Uma aposta na formação que se mede pela continuidade
Na estratégia do Benfica, está em marcha a confirmação do talento preparado no Seixal. Falta a diminuição dos gastos com transferências, outra das metas de Vieira.
Tem sido um dos alicerces do discurso de Luís Filipe Vieira ao longo dos últimos mandatos e a transformação está a acontecer gradualmente. Sim, o Benfica tem hoje, com Rui Vitória, uma presença mais regular de produtos da formação na equipa principal, mas essa integração tem sido feita num contexto de grande experiência e de investimentos avultados. Por outras palavras, os “encarnados” já aproveitam de forma mais capaz o talento da academia, mas essa aposta não tem significado uma redução visível no ataque ao mercado de transferências.
Vamos por partes. Nas duas últimas épocas de Jorge Jesus no Estádio da Luz (para termos um termo de comparação equilibrado) foi montado um campeão feito de jogadores consagrados (Maxi Pereira, Luisão, Garay, Siqueira, Lima, Gaitán) e de “compras” avultadas (Rodrigo, Markovic, Fejsa). É verdade que havia promessas do Seixal nas sessões de treino, mas André Gomes (274 minutos em 2013-14) e Ivan Cavaleiro (292) foram os únicos a ter uma utilização que ultrapassasse o mero prémio de presença.
A tendência manteve-se na temporada seguinte, com alterações pontuais no “xadrez” (os experientes Jardel, Eliseu e Salvio entraram no “onze”), a chegada de Samaris (10 milhões), a “descoberta” de Jonas e a afirmação plena de Pizzi, que viria a tornar-se num dos jogadores mais caros do Benfica (14 milhões). Da formação, Jesus aproveitou Gonçalo Guedes para rodar essencialmente na Taça da Liga, já que no campeonato o avançado coleccionou uns meros 37 minutos.
O paradigma mudou com a aposta em Rui Vitória, a quem Vieira pediu uma maior atenção e um aproveitamento mais capaz dos produtos da academia do Seixal, a menina dos olhos do presidente. Mas essa mudança tem sido operada de forma progressiva, devidamente enquadrada num plantel recheado de referências e de jogadores de milhões.
Ainda que o técnico ribatejano tenha lançado, em 2015-16, uma mão-cheia de jovens promessas, num lote que incluiu jogadores como Victor Andrade, Nuno Santos e até Clésio, a palavra continuidade só começou a fazer sentido para Nelson Semedo, Gonçalo Guedes e Renato Sanches.

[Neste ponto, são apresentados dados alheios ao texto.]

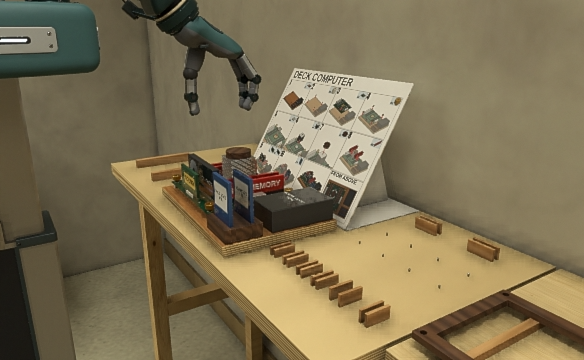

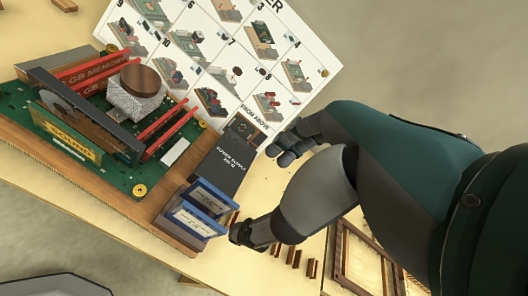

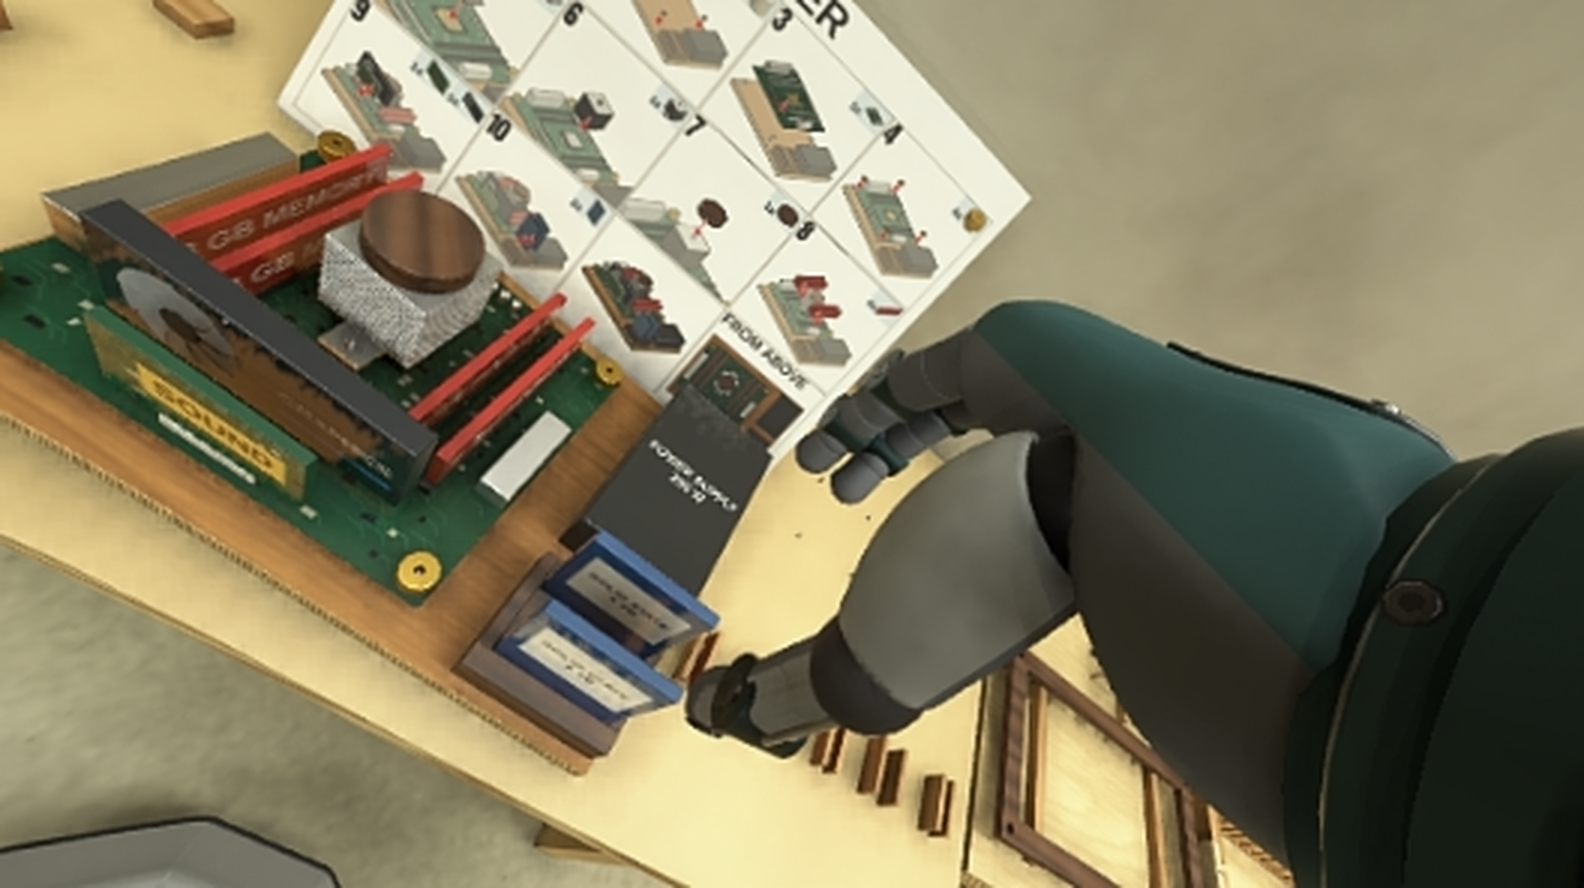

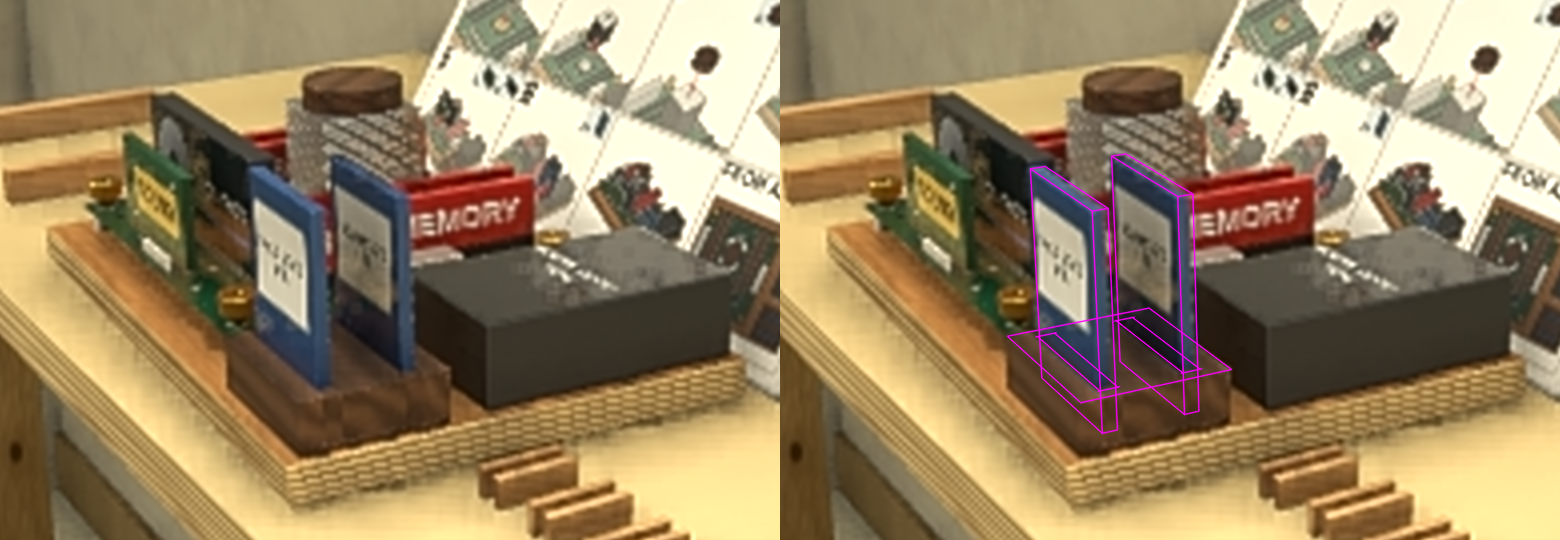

Mais do que a quantidade, é a confiança repetida mostrada por Rui Vitória em alguns dos elementos que fizeram escola no Benfica B que tem ajudado a alterar a percepção sobre a estratégia “encarnada”.
Este é um dos lados da moeda, o da confirmação do talento jovem como forma de capitalizar o investimento em meios técnicos e recursos humanos realizado no Seixal. O outro, o da diminuição abrupta dos gastos com transferências, continua por concretizar.
Apesar de Vieira já ter feito notar, por mais do que uma vez, que não é sustentável continuar a pagar facturas avultadas por passes de jogadores, o que é certo é que na presente temporada o Benfica desafiou essa intenção com a aquisição dos restantes 50% dos direitos de Raúl Jiménez (que custou um total de 21,8 milhões, o mais caro da história), a contratação definitiva de Mitroglou (7 milhões) e a chegada de Rafa Silva (16,4 milhões), só para citar os negócios mais sonantes.
Foi neste quadro que os “encarnados” alicerçaram a caminhada actual, que serviu também para consagrar em definitivo Ederson (ele, que teve de passar pelo Rio Ave para regressar a Lisboa com outros horizontes), Gonçalo Guedes (que rumou a Paris no mercadode Inverno) e, acima de tudo, Nelson Semedo e Victor Lindelof (45 jogos cada), dois dos mais utilizados por Rui Vitória.